Surtout, ces individualités sont brillamment mises en valeur dans le 4-2-4 du visionnaire Gusztav Sebes. L'entraîneur pose les bases de ce qui deviendra, bien des années plus tard, le football total de Cruyff. À une époque où tous les joueurs ont une assignation défensive ou offensive précise, il demande à ses hommes de tout faire sur le terrain. Il casse totalement les codes et lance une véritable révolution du jeu. 

Cet apogée survient en pleine guerre froide, à une époque où la Hongrie est sous le joug communiste. Est-il utilisé par le pouvoir ?

En fait, dès l'entre-deux guerres, le football prend une dimension politique en Hongrie. Dans un pays récemment démembré par le traité du Trianon (1920), la sélection nationale est un moyen d’unifier un peuple meurtri. Le football amène aussi un souffle d’espoir dans une époque difficile. Après 1945, Mátyás Racosi profite de l'excellence du football national et de l'apogée des Mágikus Magyaropour pour en faire une vitrine du régime communiste. L’expertise technique perdure, mais le football devient un lieu d’expression du nationalisme hongrois. Il devient un véritable outil de propagande. 

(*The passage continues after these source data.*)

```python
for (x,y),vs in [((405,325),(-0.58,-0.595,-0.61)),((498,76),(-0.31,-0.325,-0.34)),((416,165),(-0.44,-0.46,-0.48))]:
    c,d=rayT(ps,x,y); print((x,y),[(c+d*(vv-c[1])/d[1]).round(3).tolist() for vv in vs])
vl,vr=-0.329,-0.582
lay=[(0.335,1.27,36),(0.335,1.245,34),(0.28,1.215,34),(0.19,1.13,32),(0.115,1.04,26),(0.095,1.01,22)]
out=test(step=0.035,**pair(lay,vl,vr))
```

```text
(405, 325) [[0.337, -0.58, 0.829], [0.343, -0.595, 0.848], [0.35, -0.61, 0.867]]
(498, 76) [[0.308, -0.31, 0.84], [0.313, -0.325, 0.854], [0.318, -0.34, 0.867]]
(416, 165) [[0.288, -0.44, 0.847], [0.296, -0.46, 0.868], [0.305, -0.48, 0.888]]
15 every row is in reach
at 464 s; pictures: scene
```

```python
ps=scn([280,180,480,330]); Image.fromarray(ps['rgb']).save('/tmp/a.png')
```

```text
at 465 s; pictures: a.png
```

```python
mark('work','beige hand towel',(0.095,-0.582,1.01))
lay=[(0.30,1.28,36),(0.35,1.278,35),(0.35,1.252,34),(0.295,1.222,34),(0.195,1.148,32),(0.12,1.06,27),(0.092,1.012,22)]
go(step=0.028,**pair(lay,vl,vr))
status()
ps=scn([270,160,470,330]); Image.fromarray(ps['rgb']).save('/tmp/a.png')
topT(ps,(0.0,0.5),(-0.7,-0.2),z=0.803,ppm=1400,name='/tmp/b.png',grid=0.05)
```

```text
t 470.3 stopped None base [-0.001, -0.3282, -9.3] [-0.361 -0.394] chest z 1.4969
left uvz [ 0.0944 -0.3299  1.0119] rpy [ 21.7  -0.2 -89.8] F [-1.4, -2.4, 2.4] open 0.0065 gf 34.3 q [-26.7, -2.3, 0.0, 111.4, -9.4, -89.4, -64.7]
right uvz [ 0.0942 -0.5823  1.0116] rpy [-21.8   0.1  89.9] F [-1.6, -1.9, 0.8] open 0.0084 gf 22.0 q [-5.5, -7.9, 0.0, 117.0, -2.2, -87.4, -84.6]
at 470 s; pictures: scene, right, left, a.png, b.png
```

Mais alors comment expliquer, par la suite, un tel déclin du football hongrois ? 

En novembre 1956 survient l'insurrection de Budapest, matée dans le sang par les autorités communistes. À ce même moment, la plupart des joueurs sont en déplacement européen avec le club du Budapest Honvéd. Nombre d'entre eux choisissent alors de ne pas rentrer, malgré les fortes suspensions [1 à 2 ans, ndlr] infligées par l'UEFA. Plus généralement, après cette date, un énorme exode de joueurs se produit. Beaucoup d’entre eux, dont les meilleurs, trouvent refuge à l’ouest. Ils veulent échapper au communisme, mais sont aussi très tentés par les salaires occidentaux. Quelque chose se brise dans le football hongrois. La transmission intergénérationnelle disparaît et les talents se raréfient. 

Malgré tout, le déclin du football hongrois se fait progressivement. Les Magyars se classent tout de même 3e de la Coupe d’Europe des Nations en 1964 et 4e à l'Euro en 1972. Le club local de Ferencváros gagne aussi la Coupe des villes de foire en 1965. La Hongrie garde une équipe relativement performante jusqu’à la Coupe du Monde 1978. Elle sort avec les honneurs de la compétition après notamment une défaite contre l’Argentine, future championne du monde. La qualification au Monial 1982 est la dernière avant une immense traversée du désert. 

Aujourd'hui, la Hongrie revient un peu sur le devant de la scène mais ne joue plus dans le style flamboyant auquel les Magyars nous avaient habitués. Malgré une bonne organisation, elle ne possède que peu de génie tactique et technique.